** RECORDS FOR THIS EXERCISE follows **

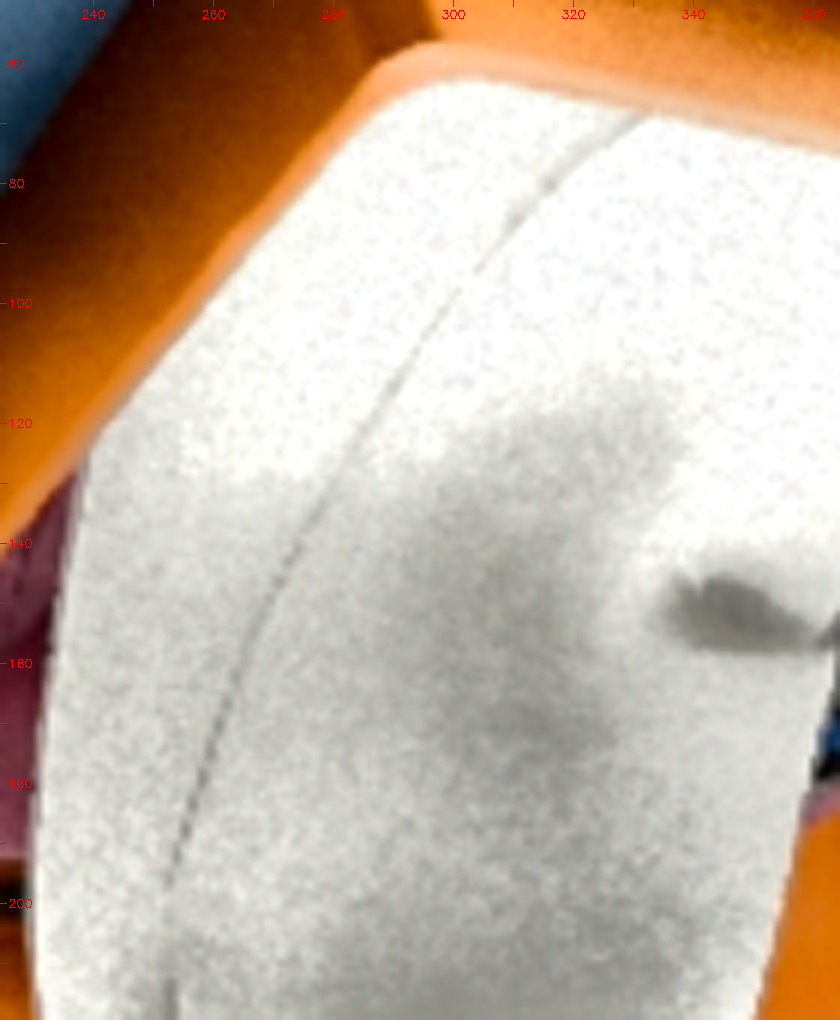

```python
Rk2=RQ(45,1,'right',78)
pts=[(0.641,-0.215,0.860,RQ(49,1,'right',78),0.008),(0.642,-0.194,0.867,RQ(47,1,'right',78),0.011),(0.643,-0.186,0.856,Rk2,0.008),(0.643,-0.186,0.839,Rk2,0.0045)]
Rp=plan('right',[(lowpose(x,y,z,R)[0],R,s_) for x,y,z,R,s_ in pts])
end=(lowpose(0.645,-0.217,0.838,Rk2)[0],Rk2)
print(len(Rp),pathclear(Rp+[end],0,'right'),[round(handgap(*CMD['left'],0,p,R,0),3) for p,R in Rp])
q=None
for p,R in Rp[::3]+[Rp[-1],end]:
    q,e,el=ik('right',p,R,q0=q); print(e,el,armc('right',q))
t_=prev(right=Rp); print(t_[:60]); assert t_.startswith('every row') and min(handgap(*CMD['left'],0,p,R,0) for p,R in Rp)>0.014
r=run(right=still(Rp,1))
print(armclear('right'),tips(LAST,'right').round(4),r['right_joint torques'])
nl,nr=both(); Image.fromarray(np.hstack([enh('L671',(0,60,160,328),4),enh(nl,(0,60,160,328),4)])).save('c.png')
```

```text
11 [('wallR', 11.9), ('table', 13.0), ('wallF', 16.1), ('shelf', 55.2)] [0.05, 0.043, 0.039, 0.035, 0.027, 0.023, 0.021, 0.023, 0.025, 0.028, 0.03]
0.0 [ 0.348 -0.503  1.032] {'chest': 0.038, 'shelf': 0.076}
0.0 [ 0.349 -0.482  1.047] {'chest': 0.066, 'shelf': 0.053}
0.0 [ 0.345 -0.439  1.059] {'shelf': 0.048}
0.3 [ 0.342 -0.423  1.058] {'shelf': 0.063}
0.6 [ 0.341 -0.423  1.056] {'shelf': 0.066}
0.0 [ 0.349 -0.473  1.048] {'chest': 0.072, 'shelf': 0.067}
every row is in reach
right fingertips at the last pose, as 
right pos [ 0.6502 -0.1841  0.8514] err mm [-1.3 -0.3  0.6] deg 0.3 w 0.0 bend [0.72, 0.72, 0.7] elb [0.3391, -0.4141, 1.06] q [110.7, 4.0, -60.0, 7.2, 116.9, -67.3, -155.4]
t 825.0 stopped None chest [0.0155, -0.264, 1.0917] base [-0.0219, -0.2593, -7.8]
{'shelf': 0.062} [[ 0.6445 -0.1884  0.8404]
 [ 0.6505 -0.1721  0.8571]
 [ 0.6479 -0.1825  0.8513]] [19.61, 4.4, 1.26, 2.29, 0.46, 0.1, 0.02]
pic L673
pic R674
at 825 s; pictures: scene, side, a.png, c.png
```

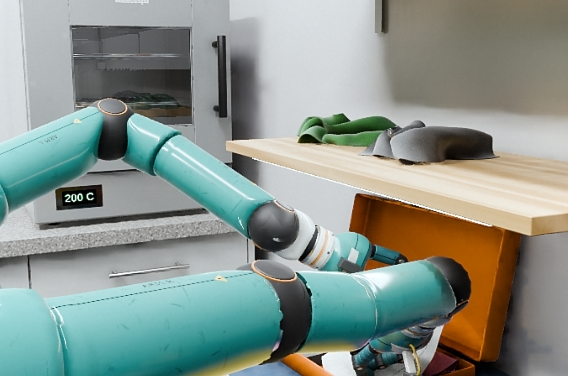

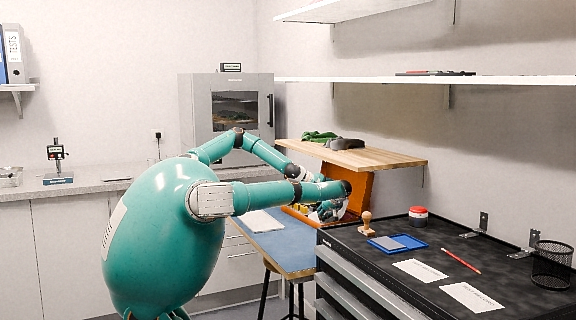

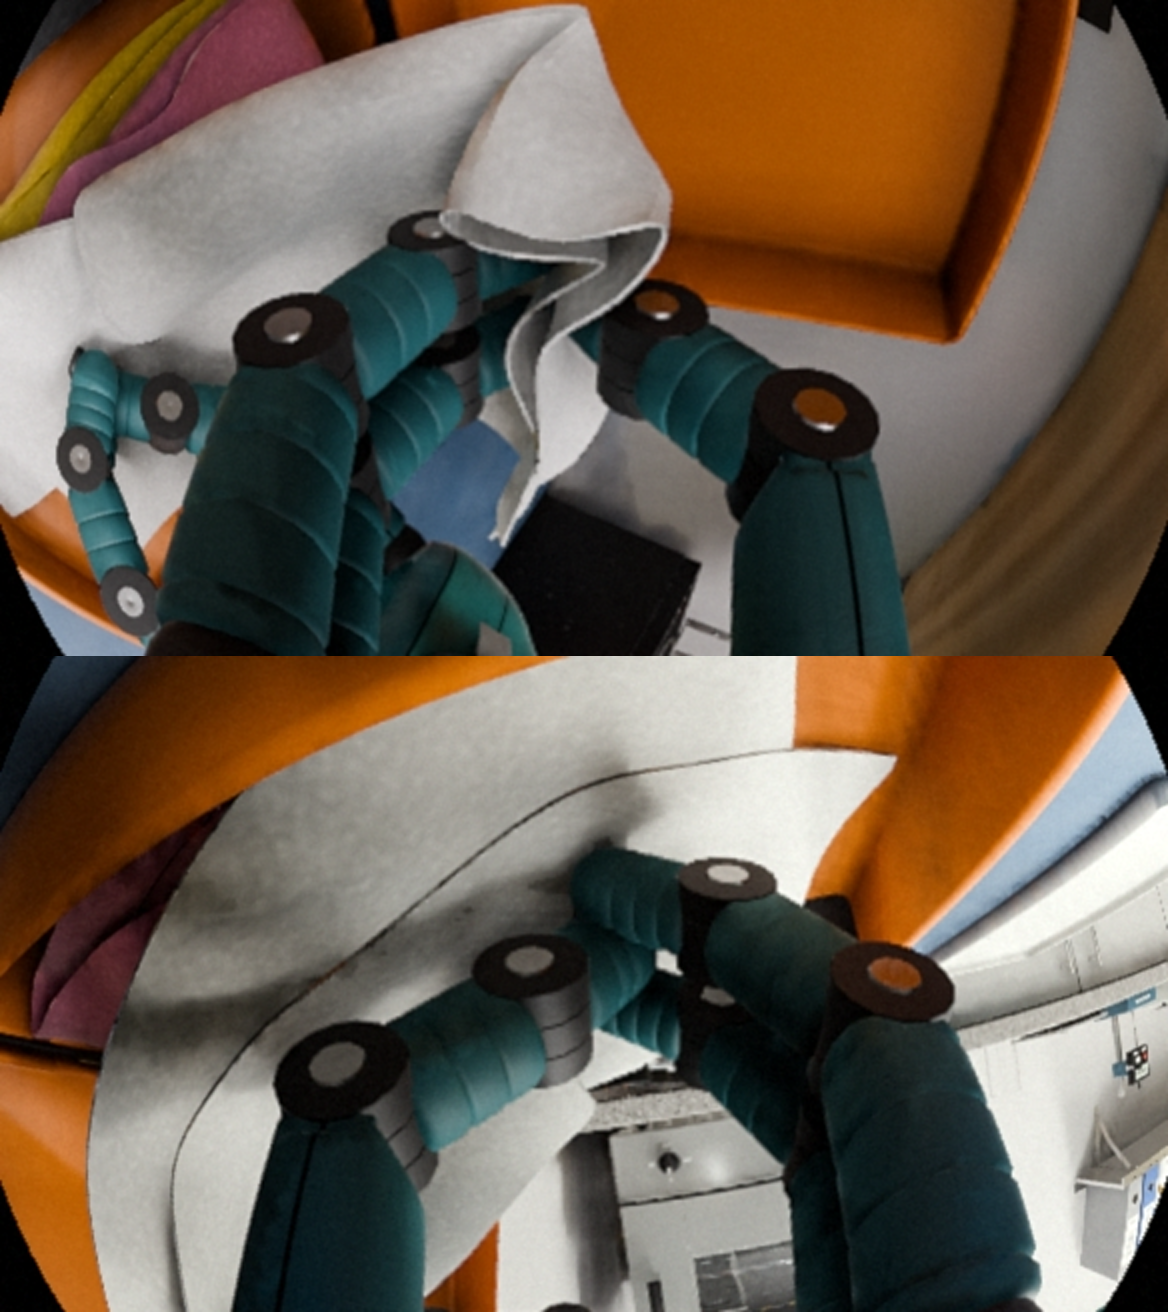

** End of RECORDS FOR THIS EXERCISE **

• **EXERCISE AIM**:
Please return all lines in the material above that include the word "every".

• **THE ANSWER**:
t_=prev(right=Rp); print(t_[:60]); assert t_.startswith('every row') and min(handgap(*CMD['left'],0,p,R,0) for p,R in Rp)>0.014
every row is in reach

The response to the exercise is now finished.